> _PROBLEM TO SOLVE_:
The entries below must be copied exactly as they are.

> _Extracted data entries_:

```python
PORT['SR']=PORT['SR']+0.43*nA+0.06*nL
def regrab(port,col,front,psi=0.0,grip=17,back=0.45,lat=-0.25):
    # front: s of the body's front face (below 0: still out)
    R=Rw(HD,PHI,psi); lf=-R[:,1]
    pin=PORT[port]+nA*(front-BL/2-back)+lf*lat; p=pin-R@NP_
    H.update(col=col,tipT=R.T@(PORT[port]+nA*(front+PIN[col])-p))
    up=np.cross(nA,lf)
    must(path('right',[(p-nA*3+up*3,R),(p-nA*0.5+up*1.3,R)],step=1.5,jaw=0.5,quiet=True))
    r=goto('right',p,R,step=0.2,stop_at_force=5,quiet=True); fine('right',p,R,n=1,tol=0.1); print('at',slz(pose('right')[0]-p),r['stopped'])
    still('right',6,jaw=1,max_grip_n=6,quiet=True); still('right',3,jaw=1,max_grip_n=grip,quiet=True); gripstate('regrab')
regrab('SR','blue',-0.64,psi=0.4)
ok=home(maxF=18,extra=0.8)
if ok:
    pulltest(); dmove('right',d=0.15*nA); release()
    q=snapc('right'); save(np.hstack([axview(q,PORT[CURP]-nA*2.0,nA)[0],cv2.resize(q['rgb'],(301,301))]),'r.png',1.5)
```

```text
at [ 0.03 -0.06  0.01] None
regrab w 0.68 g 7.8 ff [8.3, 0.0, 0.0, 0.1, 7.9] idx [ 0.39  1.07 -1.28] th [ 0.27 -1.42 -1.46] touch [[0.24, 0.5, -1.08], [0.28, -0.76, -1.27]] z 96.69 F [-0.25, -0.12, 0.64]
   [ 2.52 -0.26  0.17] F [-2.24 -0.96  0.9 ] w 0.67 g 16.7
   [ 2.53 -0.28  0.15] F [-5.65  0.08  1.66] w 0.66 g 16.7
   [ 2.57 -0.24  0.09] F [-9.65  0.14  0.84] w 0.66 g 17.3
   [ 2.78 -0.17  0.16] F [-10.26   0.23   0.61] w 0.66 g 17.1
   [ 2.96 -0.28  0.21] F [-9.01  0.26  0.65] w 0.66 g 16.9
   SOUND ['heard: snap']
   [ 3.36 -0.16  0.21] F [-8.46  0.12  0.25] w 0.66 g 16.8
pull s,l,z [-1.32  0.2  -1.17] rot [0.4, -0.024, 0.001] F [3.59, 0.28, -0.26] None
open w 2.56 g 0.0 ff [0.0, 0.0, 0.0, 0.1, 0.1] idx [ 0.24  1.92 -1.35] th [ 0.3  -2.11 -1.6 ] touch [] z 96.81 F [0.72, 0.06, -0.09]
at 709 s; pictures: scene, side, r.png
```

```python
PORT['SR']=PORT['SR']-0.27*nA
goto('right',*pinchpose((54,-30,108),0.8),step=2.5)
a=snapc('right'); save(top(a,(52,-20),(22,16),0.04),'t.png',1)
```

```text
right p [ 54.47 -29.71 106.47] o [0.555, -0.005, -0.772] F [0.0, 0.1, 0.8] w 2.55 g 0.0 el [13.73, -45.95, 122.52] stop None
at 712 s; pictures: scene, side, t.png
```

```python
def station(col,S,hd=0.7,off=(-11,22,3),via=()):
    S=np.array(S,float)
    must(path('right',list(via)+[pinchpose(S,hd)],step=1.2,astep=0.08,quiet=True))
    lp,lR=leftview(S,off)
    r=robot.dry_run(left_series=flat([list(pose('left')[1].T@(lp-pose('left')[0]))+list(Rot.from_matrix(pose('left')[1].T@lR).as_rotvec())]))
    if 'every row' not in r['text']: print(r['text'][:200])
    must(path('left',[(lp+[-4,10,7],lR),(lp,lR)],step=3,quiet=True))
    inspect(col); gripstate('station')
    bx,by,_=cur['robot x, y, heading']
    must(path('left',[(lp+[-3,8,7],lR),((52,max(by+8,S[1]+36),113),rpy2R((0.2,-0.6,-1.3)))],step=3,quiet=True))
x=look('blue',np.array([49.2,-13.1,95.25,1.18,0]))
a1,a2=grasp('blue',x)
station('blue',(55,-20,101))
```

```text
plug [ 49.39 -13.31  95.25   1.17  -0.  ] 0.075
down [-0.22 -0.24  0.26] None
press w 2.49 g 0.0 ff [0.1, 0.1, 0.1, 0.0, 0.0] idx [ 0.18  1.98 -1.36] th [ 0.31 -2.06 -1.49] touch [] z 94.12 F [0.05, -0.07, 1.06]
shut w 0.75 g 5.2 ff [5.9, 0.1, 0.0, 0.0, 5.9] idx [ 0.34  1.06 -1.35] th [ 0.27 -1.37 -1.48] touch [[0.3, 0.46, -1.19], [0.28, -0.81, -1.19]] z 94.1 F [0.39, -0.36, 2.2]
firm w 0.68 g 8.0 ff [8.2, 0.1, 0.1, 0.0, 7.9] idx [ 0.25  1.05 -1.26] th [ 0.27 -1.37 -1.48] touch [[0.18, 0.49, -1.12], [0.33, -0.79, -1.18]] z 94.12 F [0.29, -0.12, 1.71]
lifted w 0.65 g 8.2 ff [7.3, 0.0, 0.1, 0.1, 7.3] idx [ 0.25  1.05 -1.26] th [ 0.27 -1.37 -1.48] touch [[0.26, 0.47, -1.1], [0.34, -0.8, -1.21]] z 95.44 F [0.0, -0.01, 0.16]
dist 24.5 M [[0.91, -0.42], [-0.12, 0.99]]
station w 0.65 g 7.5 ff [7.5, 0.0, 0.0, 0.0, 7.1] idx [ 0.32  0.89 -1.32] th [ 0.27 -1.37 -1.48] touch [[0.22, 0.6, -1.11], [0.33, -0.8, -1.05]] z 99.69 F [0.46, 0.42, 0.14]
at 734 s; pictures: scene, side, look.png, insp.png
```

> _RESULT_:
```python
PORT['SR']=PORT['SR']+0.43*nA+0.06*nL
def regrab(port,col,front,psi=0.0,grip=17,back=0.45,lat=-0.25):
    # front: s of the body's front face (below 0: still out)
    R=Rw(HD,PHI,psi); lf=-R[:,1]
    pin=PORT[port]+nA*(front-BL/2-back)+lf*lat; p=pin-R@NP_
    H.update(col=col,tipT=R.T@(PORT[port]+nA*(front+PIN[col])-p))
    up=np.cross(nA,lf)
    must(path('right',[(p-nA*3+up*3,R),(p-nA*0.5+up*1.3,R)],step=1.5,jaw=0.5,quiet=True))
    r=goto('right',p,R,step=0.2,stop_at_force=5,quiet=True); fine('right',p,R,n=1,tol=0.1); print('at',slz(pose('right')[0]-p),r['stopped'])
    still('right',6,jaw=1,max_grip_n=6,quiet=True); still('right',3,jaw=1,max_grip_n=grip,quiet=True); gripstate('regrab')
regrab('SR','blue',-0.64,psi=0.4)
ok=home(maxF=18,extra=0.8)
if ok:
    pulltest(); dmove('right',d=0.15*nA); release()
    q=snapc('right'); save(np.hstack([axview(q,PORT[CURP]-nA*2.0,nA)[0],cv2.resize(q['rgb'],(301,301))]),'r.png',1.5)
```

```text
at [ 0.03 -0.06  0.01] None
regrab w 0.68 g 7.8 ff [8.3, 0.0, 0.0, 0.1, 7.9] idx [ 0.39  1.07 -1.28] th [ 0.27 -1.42 -1.46] touch [[0.24, 0.5, -1.08], [0.28, -0.76, -1.27]] z 96.69 F [-0.25, -0.12, 0.64]
   [ 2.52 -0.26  0.17] F [-2.24 -0.96  0.9 ] w 0.67 g 16.7
   [ 2.53 -0.28  0.15] F [-5.65  0.08  1.66] w 0.66 g 16.7
   [ 2.57 -0.24  0.09] F [-9.65  0.14  0.84] w 0.66 g 17.3
   [ 2.78 -0.17  0.16] F [-10.26   0.23   0.61] w 0.66 g 17.1
   [ 2.96 -0.28  0.21] F [-9.01  0.26  0.65] w 0.66 g 16.9
   SOUND ['heard: snap']
   [ 3.36 -0.16  0.21] F [-8.46  0.12  0.25] w 0.66 g 16.8
pull s,l,z [-1.32  0.2  -1.17] rot [0.4, -0.024, 0.001] F [3.59, 0.28, -0.26] None
open w 2.56 g 0.0 ff [0.0, 0.0, 0.0, 0.1, 0.1] idx [ 0.24  1.92 -1.35] th [ 0.3  -2.11 -1.6 ] touch [] z 96.81 F [0.72, 0.06, -0.09]
at 709 s; pictures: scene, side, r.png
```

```python
PORT['SR']=PORT['SR']-0.27*nA
goto('right',*pinchpose((54,-30,108),0.8),step=2.5)
a=snapc('right'); save(top(a,(52,-20),(22,16),0.04),'t.png',1)
```

```text
right p [ 54.47 -29.71 106.47] o [0.555, -0.005, -0.772] F [0.0, 0.1, 0.8] w 2.55 g 0.0 el [13.73, -45.95, 122.52] stop None
at 712 s; pictures: scene, side, t.png
```

```python
def station(col,S,hd=0.7,off=(-11,22,3),via=()):
    S=np.array(S,float)
    must(path('right',list(via)+[pinchpose(S,hd)],step=1.2,astep=0.08,quiet=True))
    lp,lR=leftview(S,off)
    r=robot.dry_run(left_series=flat([list(pose('left')[1].T@(lp-pose('left')[0]))+list(Rot.from_matrix(pose('left')[1].T@lR).as_rotvec())]))
    if 'every row' not in r['text']: print(r['text'][:200])
    must(path('left',[(lp+[-4,10,7],lR),(lp,lR)],step=3,quiet=True))
    inspect(col); gripstate('station')
    bx,by,_=cur['robot x, y, heading']
    must(path('left',[(lp+[-3,8,7],lR),((52,max(by+8,S[1]+36),113),rpy2R((0.2,-0.6,-1.3)))],step=3,quiet=True))
x=look('blue',np.array([49.2,-13.1,95.25,1.18,0]))
a1,a2=grasp('blue',x)
station('blue',(55,-20,101))
```

```text
plug [ 49.39 -13.31  95.25   1.17  -0.  ] 0.075
down [-0.22 -0.24  0.26] None
press w 2.49 g 0.0 ff [0.1, 0.1, 0.1, 0.0, 0.0] idx [ 0.18  1.98 -1.36] th [ 0.31 -2.06 -1.49] touch [] z 94.12 F [0.05, -0.07, 1.06]
shut w 0.75 g 5.2 ff [5.9, 0.1, 0.0, 0.0, 5.9] idx [ 0.34  1.06 -1.35] th [ 0.27 -1.37 -1.48] touch [[0.3, 0.46, -1.19], [0.28, -0.81, -1.19]] z 94.1 F [0.39, -0.36, 2.2]
firm w 0.68 g 8.0 ff [8.2, 0.1, 0.1, 0.0, 7.9] idx [ 0.25  1.05 -1.26] th [ 0.27 -1.37 -1.48] touch [[0.18, 0.49, -1.12], [0.33, -0.79, -1.18]] z 94.12 F [0.29, -0.12, 1.71]
lifted w 0.65 g 8.2 ff [7.3, 0.0, 0.1, 0.1, 7.3] idx [ 0.25  1.05 -1.26] th [ 0.27 -1.37 -1.48] touch [[0.26, 0.47, -1.1], [0.34, -0.8, -1.21]] z 95.44 F [0.0, -0.01, 0.16]
dist 24.5 M [[0.91, -0.42], [-0.12, 0.99]]
station w 0.65 g 7.5 ff [7.5, 0.0, 0.0, 0.0, 7.1] idx [ 0.32  0.89 -1.32] th [ 0.27 -1.37 -1.48] touch [[0.22, 0.6, -1.11], [0.33, -0.8, -1.05]] z 99.69 F [0.46, 0.42, 0.14]
at 734 s; pictures: scene, side, look.png, insp.png
```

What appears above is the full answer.